The limits are equally consistent. Several papers provide architectural blueprints or methodological pipelines but leave key internals unspecified. AutoPerf in AutoModel does not specify detailed algorithms for experiment design, statistical testing, drift detection, scaling policies, or API schemas (Zhang et al., 27 Mar 2026). The Aftermath extension does not report quantitative evaluation metrics or scalability measurements (Drebes et al., 2014). AutoAnalyzer emphasizes lightweight data collection but does not quantify overhead numerically in the supplied summary (Liu et al., 2011). CppPerf is limited to CMake repositories and automated timing evidence exists for only 35 of 347 patches (Ho et al., 11 May 2026). The microprocessor AutoPerf detects the presence of a bug but “is not a root-cause localization tool” (Barboza et al., 2020). ADPerf reports simulation and workload constraints, including limited scenario coverage and randomness in preprocessing (Pham et al., 15 Oct 2025).

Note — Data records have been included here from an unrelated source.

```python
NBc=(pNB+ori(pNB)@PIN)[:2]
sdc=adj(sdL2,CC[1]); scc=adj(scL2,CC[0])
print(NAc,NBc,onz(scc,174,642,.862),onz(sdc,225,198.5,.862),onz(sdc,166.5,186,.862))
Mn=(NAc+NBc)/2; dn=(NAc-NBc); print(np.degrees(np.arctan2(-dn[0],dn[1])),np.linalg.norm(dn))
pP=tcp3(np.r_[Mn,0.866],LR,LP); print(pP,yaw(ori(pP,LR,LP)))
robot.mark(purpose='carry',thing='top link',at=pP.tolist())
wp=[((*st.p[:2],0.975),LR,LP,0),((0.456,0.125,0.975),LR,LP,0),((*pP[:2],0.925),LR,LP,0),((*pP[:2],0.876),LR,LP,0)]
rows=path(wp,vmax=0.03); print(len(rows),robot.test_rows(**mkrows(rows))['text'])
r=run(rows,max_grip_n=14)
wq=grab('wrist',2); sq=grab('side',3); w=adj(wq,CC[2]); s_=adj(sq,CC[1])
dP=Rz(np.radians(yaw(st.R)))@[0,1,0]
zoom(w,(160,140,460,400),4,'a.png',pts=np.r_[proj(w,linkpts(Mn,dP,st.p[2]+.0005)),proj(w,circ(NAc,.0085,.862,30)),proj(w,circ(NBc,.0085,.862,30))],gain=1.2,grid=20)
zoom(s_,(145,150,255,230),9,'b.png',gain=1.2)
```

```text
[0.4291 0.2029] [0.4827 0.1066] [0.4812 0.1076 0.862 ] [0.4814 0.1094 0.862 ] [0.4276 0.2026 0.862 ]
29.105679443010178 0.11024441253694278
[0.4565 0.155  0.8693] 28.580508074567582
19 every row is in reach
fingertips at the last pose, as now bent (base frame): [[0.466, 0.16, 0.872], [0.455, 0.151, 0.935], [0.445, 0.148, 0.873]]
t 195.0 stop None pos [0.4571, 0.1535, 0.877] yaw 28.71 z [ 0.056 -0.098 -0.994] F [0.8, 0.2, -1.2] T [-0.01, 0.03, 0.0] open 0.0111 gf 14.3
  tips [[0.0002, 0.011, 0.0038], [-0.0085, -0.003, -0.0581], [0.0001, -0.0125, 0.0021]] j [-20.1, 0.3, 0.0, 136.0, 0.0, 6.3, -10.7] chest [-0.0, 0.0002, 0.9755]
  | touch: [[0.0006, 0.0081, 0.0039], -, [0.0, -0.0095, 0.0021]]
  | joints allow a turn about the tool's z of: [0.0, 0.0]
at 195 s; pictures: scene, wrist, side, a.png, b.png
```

A second misconception is that “automation” implies full autonomy. In the literature, some AutoPerf systems remain decisional aids rather than self-sufficient optimizers. Aftermath’s AutoPerf guides users to relevant trace slices and indicators rather than automatically transforming code (Drebes et al., 2014). AutoAnalyzer produces core attributes and CCRs that direct optimization, but the optimizations themselves remain external actions (Liu et al., 2011). Even in the recommender-system setting, the paper emphasizes interpretable, auditable orchestration and states that detailed validation and safety checks are not specified (Zhang et al., 27 Mar 2026).
In aggregate, AutoPerf names a research trajectory that treats performance engineering as an object of automation. Its concrete instantiations differ sharply—autoencoders over hardware telemetry, rule-based anomaly scores over IPC predictions, clustering and rough sets over code-region metrics, online rollout control in recommender systems, Dockerized mining pipelines for C++, and latency-stressing test generation for autonomous driving—but all share the premise that performance failures can be made legible through structured measurement, automated decision procedures, and explicit feedback loops (Alam et al., 2017, Barboza et al., 2020, Liu et al., 2011, Zhang et al., 27 Mar 2026, Ho et al., 11 May 2026, Pham et al., 15 Oct 2025).